Angus Morrogh-Ryan, director of De Matos Ryan, which creates simple but imaginative contemporary environments, said: “Our client was a young family, who lamented the loss of an ailing tree in their neighbour’s garden. The children longed to have a treehouse but were prevented from doing so by having no trees of their own. The brief was therefore to design a treehouse without a tree.”
How it Was Built
The playhouse was designed in collaboration with the children to be the hideout of Penfold (for 90s kids who missed the 1980s original and the 2015 reboot, Penfold is the assistant and sidekick to Danger Mouse). It was built with a timber frame to be an imaginative play space which didn’t create a literal representation of a tree.

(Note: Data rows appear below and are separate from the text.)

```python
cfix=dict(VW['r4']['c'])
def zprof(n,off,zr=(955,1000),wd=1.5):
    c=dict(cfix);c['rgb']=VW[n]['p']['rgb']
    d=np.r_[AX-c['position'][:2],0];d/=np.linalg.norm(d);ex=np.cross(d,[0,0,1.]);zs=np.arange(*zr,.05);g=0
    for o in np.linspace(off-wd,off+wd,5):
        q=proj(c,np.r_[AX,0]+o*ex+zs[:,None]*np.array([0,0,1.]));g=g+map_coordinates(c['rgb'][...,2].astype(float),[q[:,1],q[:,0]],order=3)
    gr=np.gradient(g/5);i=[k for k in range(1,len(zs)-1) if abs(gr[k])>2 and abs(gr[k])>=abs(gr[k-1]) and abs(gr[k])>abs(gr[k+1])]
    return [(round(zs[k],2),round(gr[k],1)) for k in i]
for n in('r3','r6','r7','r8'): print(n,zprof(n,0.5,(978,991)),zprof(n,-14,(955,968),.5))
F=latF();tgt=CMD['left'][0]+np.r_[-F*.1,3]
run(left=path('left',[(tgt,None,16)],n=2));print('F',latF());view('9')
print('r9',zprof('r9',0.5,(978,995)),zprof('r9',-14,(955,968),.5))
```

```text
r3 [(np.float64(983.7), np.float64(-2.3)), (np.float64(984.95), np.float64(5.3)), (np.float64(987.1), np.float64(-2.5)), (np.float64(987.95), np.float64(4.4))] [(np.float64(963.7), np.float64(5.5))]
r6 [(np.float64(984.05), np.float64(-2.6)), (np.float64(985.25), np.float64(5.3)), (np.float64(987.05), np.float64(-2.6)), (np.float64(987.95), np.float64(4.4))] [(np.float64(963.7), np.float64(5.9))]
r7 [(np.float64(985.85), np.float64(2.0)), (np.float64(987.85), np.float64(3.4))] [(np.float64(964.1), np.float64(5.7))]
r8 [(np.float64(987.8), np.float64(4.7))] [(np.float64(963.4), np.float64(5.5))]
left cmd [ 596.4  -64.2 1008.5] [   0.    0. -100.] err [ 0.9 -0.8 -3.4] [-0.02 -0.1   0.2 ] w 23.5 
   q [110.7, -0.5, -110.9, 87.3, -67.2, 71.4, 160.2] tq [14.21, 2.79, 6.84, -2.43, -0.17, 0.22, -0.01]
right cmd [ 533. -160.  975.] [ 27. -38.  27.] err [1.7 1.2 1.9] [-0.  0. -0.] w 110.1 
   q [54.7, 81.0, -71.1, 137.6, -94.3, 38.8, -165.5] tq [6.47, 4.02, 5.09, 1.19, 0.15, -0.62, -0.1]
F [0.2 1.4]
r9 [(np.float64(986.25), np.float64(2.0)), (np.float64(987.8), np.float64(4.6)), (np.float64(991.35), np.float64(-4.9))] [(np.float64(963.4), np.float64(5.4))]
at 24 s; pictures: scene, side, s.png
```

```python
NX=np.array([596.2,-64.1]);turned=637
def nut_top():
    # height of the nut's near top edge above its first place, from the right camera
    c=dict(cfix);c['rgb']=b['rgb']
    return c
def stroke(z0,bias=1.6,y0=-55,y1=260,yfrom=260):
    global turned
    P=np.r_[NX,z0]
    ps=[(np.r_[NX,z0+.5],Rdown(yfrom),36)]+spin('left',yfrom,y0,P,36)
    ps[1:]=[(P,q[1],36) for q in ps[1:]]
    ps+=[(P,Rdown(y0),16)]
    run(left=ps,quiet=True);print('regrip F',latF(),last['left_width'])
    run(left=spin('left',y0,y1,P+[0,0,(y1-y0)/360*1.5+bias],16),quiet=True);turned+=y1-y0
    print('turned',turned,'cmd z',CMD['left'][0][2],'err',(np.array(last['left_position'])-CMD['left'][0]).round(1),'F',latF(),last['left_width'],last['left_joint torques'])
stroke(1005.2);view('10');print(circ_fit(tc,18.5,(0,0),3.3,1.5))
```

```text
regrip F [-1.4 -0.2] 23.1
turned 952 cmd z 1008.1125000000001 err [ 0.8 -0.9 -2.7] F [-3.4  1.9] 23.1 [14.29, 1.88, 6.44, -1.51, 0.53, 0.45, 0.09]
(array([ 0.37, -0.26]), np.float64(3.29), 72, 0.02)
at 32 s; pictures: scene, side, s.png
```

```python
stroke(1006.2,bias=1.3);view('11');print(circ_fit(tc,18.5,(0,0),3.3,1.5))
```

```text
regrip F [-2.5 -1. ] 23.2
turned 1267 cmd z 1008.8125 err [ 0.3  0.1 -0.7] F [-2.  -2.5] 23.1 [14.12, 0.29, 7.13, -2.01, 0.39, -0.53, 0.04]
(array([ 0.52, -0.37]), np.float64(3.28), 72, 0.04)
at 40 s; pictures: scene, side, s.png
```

The truncated pyramidal structure consists of a series of triangular Douglas fir frames, while a stainless steel cable lattice covers the timber-slatted exterior, which the studio says will encourage climbing plants to hopefully “create the sense of the tree that never was."
The playhouse has an elevated crow's nest which is accessed by a timber and rope ladder, and the children can look out through triangular windows designed to echo the structure’s shape.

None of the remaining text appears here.